- Wonboyn
- Coordinates: 37°15′S 149°55′E﻿ / ﻿37.250°S 149.917°E
- Country: Australia
- State: New South Wales
- LGA: Bega Valley Shire;

Government
- • Federal division: Eden-Monaro;

Population
- • Total: 130 (2021 census)
- Postcode: 2551

= Wonboyn, New South Wales =

Wonboyn is a locality in New South Wales, Australia in Bega Valley Shire. The village of Wonboyn Lake is situated within the locality, near the lake of the same name. At the 2021 census, Wonboyn had a population of 130. It is the southernmost village in New South Wales.

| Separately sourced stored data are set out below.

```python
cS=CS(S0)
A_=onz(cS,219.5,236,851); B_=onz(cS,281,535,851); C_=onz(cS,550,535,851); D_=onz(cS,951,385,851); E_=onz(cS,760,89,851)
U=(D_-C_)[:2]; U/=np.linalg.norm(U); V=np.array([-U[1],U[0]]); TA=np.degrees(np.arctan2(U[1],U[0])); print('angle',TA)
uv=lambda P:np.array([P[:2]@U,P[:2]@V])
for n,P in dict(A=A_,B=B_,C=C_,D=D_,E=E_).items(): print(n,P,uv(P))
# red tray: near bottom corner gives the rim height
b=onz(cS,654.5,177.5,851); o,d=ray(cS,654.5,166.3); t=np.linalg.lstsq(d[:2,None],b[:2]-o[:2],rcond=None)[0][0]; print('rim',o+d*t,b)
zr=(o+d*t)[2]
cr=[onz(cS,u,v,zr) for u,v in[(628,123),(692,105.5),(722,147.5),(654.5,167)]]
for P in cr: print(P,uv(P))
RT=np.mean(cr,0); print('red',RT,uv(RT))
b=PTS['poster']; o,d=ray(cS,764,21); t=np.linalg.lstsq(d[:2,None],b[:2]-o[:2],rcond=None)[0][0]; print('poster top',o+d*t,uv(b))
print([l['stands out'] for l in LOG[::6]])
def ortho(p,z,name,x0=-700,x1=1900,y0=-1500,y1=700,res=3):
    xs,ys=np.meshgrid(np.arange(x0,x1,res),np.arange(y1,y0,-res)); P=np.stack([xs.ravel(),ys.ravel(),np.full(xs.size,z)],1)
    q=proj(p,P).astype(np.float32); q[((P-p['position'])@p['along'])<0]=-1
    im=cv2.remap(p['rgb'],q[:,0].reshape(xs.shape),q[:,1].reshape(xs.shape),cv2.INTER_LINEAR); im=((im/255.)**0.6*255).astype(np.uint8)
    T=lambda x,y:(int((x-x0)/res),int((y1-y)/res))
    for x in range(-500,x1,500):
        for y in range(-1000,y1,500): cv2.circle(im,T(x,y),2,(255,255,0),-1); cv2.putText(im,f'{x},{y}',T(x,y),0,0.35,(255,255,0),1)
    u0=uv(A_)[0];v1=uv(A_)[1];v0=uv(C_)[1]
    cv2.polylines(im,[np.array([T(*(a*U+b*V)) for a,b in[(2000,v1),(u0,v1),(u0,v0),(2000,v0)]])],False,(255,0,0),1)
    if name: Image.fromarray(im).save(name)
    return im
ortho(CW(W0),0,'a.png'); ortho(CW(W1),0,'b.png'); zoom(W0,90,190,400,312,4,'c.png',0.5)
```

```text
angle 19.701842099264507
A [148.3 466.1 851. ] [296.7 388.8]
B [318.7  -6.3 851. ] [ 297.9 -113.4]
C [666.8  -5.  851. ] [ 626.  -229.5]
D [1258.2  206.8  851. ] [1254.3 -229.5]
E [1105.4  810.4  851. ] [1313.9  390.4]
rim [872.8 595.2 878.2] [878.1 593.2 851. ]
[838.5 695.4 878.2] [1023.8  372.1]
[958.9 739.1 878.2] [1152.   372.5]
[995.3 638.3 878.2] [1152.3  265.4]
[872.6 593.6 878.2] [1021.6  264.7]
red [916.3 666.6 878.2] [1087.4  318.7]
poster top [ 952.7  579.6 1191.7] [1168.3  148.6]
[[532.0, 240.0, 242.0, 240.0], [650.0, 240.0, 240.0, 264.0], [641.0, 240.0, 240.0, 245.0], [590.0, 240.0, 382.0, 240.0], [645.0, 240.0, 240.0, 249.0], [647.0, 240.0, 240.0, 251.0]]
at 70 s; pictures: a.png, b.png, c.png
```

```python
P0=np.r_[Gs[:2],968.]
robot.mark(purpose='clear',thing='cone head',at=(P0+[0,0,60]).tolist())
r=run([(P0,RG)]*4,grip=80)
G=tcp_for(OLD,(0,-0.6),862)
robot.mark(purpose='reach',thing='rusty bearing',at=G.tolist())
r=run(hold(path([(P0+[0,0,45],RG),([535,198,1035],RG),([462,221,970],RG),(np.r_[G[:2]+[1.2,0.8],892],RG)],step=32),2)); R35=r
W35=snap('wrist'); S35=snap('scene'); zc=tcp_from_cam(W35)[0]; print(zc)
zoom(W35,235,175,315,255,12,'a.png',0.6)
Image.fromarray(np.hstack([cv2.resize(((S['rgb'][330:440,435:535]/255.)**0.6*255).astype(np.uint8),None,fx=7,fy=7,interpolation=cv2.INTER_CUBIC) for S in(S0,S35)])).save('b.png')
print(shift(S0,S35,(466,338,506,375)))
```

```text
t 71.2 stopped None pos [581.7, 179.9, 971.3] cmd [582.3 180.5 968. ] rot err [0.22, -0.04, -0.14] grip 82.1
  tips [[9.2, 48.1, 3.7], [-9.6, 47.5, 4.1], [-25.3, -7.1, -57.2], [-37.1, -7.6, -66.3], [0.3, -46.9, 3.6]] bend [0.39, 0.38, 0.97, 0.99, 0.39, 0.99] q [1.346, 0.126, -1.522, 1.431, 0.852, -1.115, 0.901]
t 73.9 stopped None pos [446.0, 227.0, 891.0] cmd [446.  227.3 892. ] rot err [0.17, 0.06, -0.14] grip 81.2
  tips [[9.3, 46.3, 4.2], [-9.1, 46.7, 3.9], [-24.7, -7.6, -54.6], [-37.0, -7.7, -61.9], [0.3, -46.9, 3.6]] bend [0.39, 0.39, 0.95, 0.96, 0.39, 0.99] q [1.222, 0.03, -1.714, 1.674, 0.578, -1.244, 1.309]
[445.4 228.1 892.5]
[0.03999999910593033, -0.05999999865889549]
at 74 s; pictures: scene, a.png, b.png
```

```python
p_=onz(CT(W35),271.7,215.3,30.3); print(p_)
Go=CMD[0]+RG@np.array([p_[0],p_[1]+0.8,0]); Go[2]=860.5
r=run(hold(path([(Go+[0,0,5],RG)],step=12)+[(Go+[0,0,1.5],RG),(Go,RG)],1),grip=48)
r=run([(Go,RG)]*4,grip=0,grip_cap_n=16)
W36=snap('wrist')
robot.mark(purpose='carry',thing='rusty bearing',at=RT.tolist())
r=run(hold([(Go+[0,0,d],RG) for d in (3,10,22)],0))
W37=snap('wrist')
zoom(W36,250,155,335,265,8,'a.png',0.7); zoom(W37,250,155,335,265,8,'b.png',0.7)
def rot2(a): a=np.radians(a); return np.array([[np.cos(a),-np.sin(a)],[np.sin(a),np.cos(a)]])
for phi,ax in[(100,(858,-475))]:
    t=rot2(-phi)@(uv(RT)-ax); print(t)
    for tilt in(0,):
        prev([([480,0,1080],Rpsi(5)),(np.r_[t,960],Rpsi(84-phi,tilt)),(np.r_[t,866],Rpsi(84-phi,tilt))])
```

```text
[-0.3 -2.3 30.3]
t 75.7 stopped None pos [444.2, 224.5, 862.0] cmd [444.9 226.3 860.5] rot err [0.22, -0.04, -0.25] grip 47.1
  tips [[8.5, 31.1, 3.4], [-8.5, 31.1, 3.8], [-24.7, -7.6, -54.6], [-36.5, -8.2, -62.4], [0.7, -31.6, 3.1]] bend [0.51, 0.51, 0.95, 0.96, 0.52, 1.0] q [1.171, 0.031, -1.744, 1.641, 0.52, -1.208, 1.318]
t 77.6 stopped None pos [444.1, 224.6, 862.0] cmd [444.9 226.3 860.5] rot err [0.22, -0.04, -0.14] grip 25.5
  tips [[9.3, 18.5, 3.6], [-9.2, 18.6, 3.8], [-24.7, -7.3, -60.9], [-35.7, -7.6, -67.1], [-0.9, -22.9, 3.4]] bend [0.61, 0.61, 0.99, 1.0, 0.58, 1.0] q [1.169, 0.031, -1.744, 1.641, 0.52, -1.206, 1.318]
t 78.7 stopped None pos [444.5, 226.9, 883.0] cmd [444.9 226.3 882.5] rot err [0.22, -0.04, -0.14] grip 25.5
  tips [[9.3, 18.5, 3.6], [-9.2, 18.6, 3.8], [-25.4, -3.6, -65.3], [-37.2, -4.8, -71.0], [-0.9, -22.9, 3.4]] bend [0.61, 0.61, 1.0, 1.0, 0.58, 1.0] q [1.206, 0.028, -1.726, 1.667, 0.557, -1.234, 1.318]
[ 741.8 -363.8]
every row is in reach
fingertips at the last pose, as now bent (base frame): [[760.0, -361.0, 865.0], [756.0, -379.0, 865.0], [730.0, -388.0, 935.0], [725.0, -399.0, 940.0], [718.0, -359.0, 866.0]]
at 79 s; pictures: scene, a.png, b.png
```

Wonboyn is known for its oyster industry, which first developed in the early 20th century. Commercial fishing also took place in the area. Surrounded by bush, Wonboyn is also a tourist destination, catering to fishermen and campers. Wonboyn Cabins and Caravan Park provides year-round accommodation in a rural setting with access to the lake, its boat ramps, National Forest Preserves and beaches within just a few kilometres.

Wonboyn Lake was severely affected by the January 2020 bushfires, with many homes in the village destroyed. The local economy, reliant on oyster farming and tourism, suffered negative impacts from the fires and the COVID-19 pandemic later that year.